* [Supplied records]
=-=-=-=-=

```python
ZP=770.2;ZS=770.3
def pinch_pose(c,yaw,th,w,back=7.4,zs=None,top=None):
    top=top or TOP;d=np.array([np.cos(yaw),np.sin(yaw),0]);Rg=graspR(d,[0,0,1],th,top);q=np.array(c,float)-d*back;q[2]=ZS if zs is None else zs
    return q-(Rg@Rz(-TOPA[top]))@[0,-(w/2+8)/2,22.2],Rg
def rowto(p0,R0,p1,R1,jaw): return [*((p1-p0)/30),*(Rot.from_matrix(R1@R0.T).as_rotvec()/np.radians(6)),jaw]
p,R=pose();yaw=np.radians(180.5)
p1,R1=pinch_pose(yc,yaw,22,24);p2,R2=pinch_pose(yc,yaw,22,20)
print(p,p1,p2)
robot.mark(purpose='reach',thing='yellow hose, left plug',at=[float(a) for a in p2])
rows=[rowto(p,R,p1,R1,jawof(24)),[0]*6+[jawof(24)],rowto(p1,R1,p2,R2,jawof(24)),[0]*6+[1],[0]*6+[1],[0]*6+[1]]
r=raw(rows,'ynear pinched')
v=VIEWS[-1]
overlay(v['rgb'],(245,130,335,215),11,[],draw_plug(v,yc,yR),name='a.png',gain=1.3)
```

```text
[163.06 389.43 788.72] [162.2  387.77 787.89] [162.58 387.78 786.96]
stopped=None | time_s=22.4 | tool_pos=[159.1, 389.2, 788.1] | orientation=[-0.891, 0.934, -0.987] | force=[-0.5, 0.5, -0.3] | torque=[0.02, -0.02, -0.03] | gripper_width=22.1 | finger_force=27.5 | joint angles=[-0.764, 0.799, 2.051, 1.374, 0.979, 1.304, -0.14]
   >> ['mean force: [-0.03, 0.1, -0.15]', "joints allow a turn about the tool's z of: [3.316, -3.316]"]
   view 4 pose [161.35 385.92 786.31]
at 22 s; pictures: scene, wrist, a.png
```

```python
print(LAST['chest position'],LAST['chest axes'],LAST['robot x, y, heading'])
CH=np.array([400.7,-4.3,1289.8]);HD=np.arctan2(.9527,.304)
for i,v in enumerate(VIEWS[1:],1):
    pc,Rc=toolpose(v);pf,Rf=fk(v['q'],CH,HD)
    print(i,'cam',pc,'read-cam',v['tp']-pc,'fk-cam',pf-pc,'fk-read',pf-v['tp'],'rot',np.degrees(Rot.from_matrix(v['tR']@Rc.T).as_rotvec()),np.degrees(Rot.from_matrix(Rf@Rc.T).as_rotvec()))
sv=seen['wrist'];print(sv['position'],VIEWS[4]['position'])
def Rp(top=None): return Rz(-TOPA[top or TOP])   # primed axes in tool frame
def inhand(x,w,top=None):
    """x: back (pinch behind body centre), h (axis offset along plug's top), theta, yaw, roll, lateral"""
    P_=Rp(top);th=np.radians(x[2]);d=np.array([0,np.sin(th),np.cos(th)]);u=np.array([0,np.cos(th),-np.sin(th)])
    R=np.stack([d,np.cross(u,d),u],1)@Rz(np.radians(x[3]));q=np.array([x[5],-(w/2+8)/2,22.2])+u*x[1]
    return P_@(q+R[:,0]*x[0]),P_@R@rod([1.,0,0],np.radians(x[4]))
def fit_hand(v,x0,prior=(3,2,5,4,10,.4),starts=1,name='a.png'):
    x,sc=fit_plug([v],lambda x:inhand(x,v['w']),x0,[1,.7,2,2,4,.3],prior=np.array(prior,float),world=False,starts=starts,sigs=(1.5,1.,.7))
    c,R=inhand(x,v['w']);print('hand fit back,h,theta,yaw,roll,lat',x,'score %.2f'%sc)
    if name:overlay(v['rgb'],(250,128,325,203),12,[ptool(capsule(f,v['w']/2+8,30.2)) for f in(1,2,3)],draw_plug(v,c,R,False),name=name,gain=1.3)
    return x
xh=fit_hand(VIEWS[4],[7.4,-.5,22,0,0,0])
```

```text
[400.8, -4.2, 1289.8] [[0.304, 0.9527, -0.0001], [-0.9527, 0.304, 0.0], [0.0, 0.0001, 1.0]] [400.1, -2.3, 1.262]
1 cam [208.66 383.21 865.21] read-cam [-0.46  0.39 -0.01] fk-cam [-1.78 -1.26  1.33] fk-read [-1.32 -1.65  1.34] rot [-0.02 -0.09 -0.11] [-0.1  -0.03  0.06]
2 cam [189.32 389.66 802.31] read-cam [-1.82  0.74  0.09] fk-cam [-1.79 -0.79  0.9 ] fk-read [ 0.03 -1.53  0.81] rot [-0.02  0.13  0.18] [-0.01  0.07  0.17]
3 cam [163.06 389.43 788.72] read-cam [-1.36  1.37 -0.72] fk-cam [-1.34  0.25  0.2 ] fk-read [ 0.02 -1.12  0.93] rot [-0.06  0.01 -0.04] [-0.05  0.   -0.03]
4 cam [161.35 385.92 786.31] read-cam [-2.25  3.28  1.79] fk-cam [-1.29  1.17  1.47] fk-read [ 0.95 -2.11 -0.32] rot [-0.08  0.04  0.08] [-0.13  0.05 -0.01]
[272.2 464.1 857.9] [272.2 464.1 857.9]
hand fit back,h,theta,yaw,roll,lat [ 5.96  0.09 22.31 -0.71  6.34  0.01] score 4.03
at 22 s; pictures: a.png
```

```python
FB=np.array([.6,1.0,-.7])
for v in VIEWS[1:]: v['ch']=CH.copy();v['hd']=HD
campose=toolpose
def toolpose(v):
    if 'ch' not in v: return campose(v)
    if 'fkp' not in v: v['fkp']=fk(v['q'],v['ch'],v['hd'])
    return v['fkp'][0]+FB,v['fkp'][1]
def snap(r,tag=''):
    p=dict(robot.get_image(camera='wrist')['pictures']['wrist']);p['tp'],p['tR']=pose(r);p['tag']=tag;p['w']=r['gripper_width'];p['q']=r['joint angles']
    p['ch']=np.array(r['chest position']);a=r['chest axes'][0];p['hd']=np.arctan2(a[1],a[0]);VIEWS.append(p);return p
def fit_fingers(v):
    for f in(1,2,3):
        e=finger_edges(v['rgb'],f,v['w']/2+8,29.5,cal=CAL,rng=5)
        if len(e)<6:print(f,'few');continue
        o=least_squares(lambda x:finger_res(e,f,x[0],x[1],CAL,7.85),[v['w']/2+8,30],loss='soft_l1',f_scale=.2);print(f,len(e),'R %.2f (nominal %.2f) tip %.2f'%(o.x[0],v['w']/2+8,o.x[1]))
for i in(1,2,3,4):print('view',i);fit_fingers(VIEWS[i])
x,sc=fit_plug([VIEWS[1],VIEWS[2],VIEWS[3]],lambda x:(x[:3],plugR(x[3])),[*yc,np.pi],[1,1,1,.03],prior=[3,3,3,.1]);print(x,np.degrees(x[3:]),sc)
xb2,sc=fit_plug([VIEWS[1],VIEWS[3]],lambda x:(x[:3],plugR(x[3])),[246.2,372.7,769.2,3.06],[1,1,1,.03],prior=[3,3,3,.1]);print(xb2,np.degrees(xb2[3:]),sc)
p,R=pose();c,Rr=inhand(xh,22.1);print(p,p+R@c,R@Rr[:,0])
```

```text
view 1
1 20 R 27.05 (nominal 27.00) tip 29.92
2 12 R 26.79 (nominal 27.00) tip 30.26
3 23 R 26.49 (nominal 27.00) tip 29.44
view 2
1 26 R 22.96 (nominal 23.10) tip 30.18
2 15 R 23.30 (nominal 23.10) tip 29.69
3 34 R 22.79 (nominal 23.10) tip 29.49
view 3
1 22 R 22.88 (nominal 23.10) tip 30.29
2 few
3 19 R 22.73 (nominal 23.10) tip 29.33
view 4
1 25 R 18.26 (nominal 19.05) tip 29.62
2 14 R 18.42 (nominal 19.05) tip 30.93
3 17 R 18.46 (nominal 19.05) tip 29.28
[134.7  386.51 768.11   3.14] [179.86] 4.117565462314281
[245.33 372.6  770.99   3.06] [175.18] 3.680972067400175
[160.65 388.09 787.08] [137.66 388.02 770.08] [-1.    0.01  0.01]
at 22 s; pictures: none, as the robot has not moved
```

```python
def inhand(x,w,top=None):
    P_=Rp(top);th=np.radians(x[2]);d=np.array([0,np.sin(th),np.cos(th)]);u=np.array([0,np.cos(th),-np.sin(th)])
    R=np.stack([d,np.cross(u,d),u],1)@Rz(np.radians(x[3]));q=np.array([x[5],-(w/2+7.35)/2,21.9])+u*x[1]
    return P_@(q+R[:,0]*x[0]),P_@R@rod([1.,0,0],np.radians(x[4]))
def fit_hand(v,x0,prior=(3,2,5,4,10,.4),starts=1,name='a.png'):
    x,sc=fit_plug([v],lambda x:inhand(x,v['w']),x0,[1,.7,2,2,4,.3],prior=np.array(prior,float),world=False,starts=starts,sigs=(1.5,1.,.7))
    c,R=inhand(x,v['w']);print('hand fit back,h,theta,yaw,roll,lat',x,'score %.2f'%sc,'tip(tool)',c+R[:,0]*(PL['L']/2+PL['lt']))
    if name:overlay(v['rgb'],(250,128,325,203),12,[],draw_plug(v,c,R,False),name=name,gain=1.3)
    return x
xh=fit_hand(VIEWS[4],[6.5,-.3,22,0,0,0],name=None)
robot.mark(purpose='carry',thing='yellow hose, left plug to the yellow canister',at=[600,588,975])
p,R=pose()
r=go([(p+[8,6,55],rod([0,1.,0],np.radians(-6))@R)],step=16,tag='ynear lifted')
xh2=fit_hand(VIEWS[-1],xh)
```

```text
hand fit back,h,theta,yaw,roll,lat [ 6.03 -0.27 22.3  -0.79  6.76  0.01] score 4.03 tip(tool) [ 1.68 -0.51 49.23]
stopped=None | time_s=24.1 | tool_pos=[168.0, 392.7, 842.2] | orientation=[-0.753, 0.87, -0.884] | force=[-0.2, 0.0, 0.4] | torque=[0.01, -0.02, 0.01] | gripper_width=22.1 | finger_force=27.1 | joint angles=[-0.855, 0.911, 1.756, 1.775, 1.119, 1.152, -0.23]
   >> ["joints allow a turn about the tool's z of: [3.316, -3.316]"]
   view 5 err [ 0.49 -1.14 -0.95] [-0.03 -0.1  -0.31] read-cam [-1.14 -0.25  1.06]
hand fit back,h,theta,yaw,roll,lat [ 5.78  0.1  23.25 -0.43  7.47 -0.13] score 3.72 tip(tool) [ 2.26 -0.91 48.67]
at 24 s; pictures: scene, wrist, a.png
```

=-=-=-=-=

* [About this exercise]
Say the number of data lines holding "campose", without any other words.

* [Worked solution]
2